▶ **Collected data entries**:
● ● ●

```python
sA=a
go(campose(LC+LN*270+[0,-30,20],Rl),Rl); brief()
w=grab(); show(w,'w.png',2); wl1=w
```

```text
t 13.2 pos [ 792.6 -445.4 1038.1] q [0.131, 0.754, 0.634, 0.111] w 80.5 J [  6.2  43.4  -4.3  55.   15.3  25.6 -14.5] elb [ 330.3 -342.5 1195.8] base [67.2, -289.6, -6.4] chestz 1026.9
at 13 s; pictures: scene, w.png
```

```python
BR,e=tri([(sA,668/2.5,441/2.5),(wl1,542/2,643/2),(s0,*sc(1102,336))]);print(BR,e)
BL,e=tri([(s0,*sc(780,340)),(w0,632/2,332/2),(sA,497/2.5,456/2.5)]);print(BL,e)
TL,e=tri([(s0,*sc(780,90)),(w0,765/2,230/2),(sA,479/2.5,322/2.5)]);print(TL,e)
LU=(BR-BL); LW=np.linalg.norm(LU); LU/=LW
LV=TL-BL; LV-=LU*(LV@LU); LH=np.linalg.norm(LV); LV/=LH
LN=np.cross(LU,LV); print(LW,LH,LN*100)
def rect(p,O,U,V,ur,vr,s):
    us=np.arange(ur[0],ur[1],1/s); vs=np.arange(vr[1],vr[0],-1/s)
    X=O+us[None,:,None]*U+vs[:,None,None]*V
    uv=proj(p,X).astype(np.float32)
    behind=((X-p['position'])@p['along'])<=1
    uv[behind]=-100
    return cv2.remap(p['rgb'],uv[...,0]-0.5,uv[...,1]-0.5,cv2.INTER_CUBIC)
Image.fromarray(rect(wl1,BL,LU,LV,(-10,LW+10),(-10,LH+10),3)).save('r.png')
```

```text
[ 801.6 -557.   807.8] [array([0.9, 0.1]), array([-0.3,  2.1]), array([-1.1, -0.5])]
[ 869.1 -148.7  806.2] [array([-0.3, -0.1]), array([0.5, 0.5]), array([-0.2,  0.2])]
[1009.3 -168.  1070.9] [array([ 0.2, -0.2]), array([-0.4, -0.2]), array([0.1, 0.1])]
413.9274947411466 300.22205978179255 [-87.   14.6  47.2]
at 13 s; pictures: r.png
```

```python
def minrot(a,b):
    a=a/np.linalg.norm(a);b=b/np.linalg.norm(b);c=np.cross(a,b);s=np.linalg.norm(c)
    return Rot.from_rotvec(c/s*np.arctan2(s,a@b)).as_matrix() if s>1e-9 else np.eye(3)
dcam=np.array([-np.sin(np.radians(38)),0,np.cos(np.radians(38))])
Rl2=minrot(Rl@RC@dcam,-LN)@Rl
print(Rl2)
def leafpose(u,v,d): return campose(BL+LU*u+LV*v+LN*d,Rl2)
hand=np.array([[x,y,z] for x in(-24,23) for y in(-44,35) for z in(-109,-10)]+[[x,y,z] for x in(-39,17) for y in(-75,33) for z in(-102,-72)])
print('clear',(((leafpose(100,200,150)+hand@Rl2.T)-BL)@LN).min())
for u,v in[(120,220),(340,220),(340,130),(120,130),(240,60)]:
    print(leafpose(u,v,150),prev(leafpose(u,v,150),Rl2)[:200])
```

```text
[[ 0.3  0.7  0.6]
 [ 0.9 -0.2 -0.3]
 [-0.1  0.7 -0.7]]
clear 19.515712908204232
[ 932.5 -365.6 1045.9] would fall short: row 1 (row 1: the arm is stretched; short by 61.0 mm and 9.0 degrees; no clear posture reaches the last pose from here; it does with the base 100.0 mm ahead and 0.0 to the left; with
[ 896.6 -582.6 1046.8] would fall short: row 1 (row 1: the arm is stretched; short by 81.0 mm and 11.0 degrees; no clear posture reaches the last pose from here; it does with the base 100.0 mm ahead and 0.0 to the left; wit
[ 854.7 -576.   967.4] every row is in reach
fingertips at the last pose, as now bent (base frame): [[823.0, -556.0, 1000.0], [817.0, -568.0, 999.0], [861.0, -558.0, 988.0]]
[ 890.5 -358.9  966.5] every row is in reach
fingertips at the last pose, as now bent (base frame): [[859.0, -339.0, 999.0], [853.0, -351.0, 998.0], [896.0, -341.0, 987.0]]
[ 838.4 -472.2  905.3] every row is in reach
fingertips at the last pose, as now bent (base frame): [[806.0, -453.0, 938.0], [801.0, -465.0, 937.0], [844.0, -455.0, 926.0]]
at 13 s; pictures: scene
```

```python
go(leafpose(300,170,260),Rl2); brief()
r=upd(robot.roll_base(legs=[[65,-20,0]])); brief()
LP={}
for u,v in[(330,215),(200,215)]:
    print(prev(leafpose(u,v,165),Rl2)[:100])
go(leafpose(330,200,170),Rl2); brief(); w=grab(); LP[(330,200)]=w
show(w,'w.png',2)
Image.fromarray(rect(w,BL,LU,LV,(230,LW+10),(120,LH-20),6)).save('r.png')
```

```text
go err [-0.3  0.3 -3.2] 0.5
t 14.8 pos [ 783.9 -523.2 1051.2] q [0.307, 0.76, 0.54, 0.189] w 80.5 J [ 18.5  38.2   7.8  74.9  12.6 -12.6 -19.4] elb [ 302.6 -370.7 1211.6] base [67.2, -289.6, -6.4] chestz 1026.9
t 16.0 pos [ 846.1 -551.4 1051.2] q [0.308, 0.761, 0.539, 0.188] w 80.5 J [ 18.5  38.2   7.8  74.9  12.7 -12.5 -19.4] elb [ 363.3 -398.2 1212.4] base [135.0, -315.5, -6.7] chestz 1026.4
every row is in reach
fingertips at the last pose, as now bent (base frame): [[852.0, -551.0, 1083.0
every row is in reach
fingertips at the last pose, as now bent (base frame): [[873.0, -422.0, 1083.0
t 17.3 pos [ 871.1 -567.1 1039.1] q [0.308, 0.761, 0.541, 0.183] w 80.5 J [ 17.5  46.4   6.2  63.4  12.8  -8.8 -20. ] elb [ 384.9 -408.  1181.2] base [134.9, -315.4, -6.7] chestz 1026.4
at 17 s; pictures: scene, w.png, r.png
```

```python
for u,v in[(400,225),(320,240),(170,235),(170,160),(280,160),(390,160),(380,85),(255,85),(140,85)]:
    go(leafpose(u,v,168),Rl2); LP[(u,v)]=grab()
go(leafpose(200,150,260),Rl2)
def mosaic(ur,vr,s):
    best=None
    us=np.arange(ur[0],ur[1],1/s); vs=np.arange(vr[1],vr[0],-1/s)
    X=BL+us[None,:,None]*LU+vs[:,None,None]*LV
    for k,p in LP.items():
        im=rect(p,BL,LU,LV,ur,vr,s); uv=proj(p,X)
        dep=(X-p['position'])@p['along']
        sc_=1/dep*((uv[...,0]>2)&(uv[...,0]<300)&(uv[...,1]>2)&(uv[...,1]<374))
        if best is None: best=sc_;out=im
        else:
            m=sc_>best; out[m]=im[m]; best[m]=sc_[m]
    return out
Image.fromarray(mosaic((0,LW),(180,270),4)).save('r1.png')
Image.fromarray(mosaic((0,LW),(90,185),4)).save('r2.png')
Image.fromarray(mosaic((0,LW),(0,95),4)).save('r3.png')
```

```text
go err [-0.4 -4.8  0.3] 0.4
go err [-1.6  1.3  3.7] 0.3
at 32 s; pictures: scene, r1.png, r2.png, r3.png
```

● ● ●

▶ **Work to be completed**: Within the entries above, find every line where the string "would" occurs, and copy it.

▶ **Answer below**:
[ 932.5 -365.6 1045.9] would fall short: row 1 (row 1: the arm is stretched; short by 61.0 mm and 9.0 degrees; no clear posture reaches the last pose from here; it does with the base 100.0 mm ahead and 0.0 to the left; with
[ 896.6 -582.6 1046.8] would fall short: row 1 (row 1: the arm is stretched; short by 81.0 mm and 11.0 degrees; no clear posture reaches the last pose from here; it does with the base 100.0 mm ahead and 0.0 to the left; wit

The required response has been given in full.